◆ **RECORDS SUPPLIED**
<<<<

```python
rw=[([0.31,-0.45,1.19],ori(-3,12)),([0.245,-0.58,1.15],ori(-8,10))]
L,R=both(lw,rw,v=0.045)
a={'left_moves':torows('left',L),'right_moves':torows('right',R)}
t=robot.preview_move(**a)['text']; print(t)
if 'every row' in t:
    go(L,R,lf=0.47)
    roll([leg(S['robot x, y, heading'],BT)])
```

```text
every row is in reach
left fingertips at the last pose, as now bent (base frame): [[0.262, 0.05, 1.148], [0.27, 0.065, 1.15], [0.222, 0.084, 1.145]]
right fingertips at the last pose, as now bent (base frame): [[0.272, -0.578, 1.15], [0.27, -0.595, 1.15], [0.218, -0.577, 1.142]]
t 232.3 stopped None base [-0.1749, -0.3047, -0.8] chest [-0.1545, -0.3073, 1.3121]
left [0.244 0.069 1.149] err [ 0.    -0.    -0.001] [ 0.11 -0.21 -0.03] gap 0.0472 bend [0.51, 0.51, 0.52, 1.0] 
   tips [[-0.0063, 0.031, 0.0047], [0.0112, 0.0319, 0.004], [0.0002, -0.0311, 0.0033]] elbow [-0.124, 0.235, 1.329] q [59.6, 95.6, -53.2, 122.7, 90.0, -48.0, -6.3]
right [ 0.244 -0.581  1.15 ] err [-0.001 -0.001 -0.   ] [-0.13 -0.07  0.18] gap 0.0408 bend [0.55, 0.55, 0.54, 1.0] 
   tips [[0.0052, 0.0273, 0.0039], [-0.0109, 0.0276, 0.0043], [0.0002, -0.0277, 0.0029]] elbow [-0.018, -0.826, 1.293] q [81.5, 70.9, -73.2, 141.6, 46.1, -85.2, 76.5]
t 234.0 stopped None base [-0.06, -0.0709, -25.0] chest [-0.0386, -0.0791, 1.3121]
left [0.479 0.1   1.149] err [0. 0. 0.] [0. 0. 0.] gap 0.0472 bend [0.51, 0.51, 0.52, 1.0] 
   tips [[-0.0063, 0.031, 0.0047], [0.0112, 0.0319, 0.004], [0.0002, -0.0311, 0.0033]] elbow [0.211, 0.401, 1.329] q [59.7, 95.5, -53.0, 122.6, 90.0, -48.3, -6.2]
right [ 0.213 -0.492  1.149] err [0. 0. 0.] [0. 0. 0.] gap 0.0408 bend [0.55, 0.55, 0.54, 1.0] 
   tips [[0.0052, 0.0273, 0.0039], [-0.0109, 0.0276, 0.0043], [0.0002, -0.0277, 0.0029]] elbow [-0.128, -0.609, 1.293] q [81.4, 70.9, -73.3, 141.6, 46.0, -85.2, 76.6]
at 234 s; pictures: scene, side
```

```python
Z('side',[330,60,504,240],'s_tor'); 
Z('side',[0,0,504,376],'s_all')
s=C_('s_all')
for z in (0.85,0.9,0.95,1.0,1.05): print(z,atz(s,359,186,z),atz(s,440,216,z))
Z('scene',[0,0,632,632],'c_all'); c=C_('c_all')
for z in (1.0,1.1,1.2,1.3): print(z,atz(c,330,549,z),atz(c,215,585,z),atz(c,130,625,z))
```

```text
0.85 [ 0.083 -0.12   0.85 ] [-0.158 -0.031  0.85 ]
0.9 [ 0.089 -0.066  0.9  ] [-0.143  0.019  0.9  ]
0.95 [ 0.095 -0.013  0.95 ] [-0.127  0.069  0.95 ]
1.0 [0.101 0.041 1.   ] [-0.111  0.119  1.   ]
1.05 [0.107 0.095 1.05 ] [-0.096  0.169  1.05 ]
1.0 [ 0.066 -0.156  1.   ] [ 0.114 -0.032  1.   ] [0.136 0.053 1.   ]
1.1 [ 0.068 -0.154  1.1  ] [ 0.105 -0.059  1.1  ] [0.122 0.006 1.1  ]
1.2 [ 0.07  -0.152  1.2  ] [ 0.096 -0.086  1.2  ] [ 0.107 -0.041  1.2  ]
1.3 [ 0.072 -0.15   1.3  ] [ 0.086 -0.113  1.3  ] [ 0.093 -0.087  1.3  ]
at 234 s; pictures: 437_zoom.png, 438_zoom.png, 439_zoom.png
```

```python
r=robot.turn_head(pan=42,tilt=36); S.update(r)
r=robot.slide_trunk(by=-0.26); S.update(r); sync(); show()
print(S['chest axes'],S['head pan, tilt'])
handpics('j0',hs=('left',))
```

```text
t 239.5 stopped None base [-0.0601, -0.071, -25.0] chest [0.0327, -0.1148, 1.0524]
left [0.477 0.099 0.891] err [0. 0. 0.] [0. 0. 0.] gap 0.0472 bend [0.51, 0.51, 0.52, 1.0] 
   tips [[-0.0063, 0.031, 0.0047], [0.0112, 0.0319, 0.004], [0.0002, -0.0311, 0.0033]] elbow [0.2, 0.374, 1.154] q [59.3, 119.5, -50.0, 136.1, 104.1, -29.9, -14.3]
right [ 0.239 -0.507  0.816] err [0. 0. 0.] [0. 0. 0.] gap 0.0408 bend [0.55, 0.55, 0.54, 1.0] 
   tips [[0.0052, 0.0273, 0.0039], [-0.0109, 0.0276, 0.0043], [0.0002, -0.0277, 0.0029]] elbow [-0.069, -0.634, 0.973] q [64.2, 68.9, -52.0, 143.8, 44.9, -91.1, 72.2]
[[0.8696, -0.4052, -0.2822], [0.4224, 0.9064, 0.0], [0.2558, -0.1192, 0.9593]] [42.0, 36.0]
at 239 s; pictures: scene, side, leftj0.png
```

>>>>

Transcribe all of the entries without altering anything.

```python
rw=[([0.31,-0.45,1.19],ori(-3,12)),([0.245,-0.58,1.15],ori(-8,10))]
L,R=both(lw,rw,v=0.045)
a={'left_moves':torows('left',L),'right_moves':torows('right',R)}
t=robot.preview_move(**a)['text']; print(t)
if 'every row' in t:
    go(L,R,lf=0.47)
    roll([leg(S['robot x, y, heading'],BT)])
```

```text
every row is in reach
left fingertips at the last pose, as now bent (base frame): [[0.262, 0.05, 1.148], [0.27, 0.065, 1.15], [0.222, 0.084, 1.145]]
right fingertips at the last pose, as now bent (base frame): [[0.272, -0.578, 1.15], [0.27, -0.595, 1.15], [0.218, -0.577, 1.142]]
t 232.3 stopped None base [-0.1749, -0.3047, -0.8] chest [-0.1545, -0.3073, 1.3121]
left [0.244 0.069 1.149] err [ 0.    -0.    -0.001] [ 0.11 -0.21 -0.03] gap 0.0472 bend [0.51, 0.51, 0.52, 1.0] 
   tips [[-0.0063, 0.031, 0.0047], [0.0112, 0.0319, 0.004], [0.0002, -0.0311, 0.0033]] elbow [-0.124, 0.235, 1.329] q [59.6, 95.6, -53.2, 122.7, 90.0, -48.0, -6.3]
right [ 0.244 -0.581  1.15 ] err [-0.001 -0.001 -0.   ] [-0.13 -0.07  0.18] gap 0.0408 bend [0.55, 0.55, 0.54, 1.0] 
   tips [[0.0052, 0.0273, 0.0039], [-0.0109, 0.0276, 0.0043], [0.0002, -0.0277, 0.0029]] elbow [-0.018, -0.826, 1.293] q [81.5, 70.9, -73.2, 141.6, 46.1, -85.2, 76.5]
t 234.0 stopped None base [-0.06, -0.0709, -25.0] chest [-0.0386, -0.0791, 1.3121]
left [0.479 0.1   1.149] err [0. 0. 0.] [0. 0. 0.] gap 0.0472 bend [0.51, 0.51, 0.52, 1.0] 
   tips [[-0.0063, 0.031, 0.0047], [0.0112, 0.0319, 0.004], [0.0002, -0.0311, 0.0033]] elbow [0.211, 0.401, 1.329] q [59.7, 95.5, -53.0, 122.6, 90.0, -48.3, -6.2]
right [ 0.213 -0.492  1.149] err [0. 0. 0.] [0. 0. 0.] gap 0.0408 bend [0.55, 0.55, 0.54, 1.0] 
   tips [[0.0052, 0.0273, 0.0039], [-0.0109, 0.0276, 0.0043], [0.0002, -0.0277, 0.0029]] elbow [-0.128, -0.609, 1.293] q [81.4, 70.9, -73.3, 141.6, 46.0, -85.2, 76.6]
at 234 s; pictures: scene, side
```

```python
Z('side',[330,60,504,240],'s_tor'); 
Z('side',[0,0,504,376],'s_all')
s=C_('s_all')
for z in (0.85,0.9,0.95,1.0,1.05): print(z,atz(s,359,186,z),atz(s,440,216,z))
Z('scene',[0,0,632,632],'c_all'); c=C_('c_all')
for z in (1.0,1.1,1.2,1.3): print(z,atz(c,330,549,z),atz(c,215,585,z),atz(c,130,625,z))
```

```text
0.85 [ 0.083 -0.12   0.85 ] [-0.158 -0.031  0.85 ]
0.9 [ 0.089 -0.066  0.9  ] [-0.143  0.019  0.9  ]
0.95 [ 0.095 -0.013  0.95 ] [-0.127  0.069  0.95 ]
1.0 [0.101 0.041 1.   ] [-0.111  0.119  1.   ]
1.05 [0.107 0.095 1.05 ] [-0.096  0.169  1.05 ]
1.0 [ 0.066 -0.156  1.   ] [ 0.114 -0.032  1.   ] [0.136 0.053 1.   ]
1.1 [ 0.068 -0.154  1.1  ] [ 0.105 -0.059  1.1  ] [0.122 0.006 1.1  ]
1.2 [ 0.07  -0.152  1.2  ] [ 0.096 -0.086  1.2  ] [ 0.107 -0.041  1.2  ]
1.3 [ 0.072 -0.15   1.3  ] [ 0.086 -0.113  1.3  ] [ 0.093 -0.087  1.3  ]
at 234 s; pictures: 437_zoom.png, 438_zoom.png, 439_zoom.png
```

```python
r=robot.turn_head(pan=42,tilt=36); S.update(r)
r=robot.slide_trunk(by=-0.26); S.update(r); sync(); show()
print(S['chest axes'],S['head pan, tilt'])
handpics('j0',hs=('left',))
```

```text
t 239.5 stopped None base [-0.0601, -0.071, -25.0] chest [0.0327, -0.1148, 1.0524]
left [0.477 0.099 0.891] err [0. 0. 0.] [0. 0. 0.] gap 0.0472 bend [0.51, 0.51, 0.52, 1.0] 
   tips [[-0.0063, 0.031, 0.0047], [0.0112, 0.0319, 0.004], [0.0002, -0.0311, 0.0033]] elbow [0.2, 0.374, 1.154] q [59.3, 119.5, -50.0, 136.1, 104.1, -29.9, -14.3]
right [ 0.239 -0.507  0.816] err [0. 0. 0.] [0. 0. 0.] gap 0.0408 bend [0.55, 0.55, 0.54, 1.0] 
   tips [[0.0052, 0.0273, 0.0039], [-0.0109, 0.0276, 0.0043], [0.0002, -0.0277, 0.0029]] elbow [-0.069, -0.634, 0.973] q [64.2, 68.9, -52.0, 143.8, 44.9, -91.1, 72.2]
[[0.8696, -0.4052, -0.2822], [0.4224, 0.9064, 0.0], [0.2558, -0.1192, 0.9593]] [42.0, 36.0]
at 239 s; pictures: scene, side, leftj0.png
```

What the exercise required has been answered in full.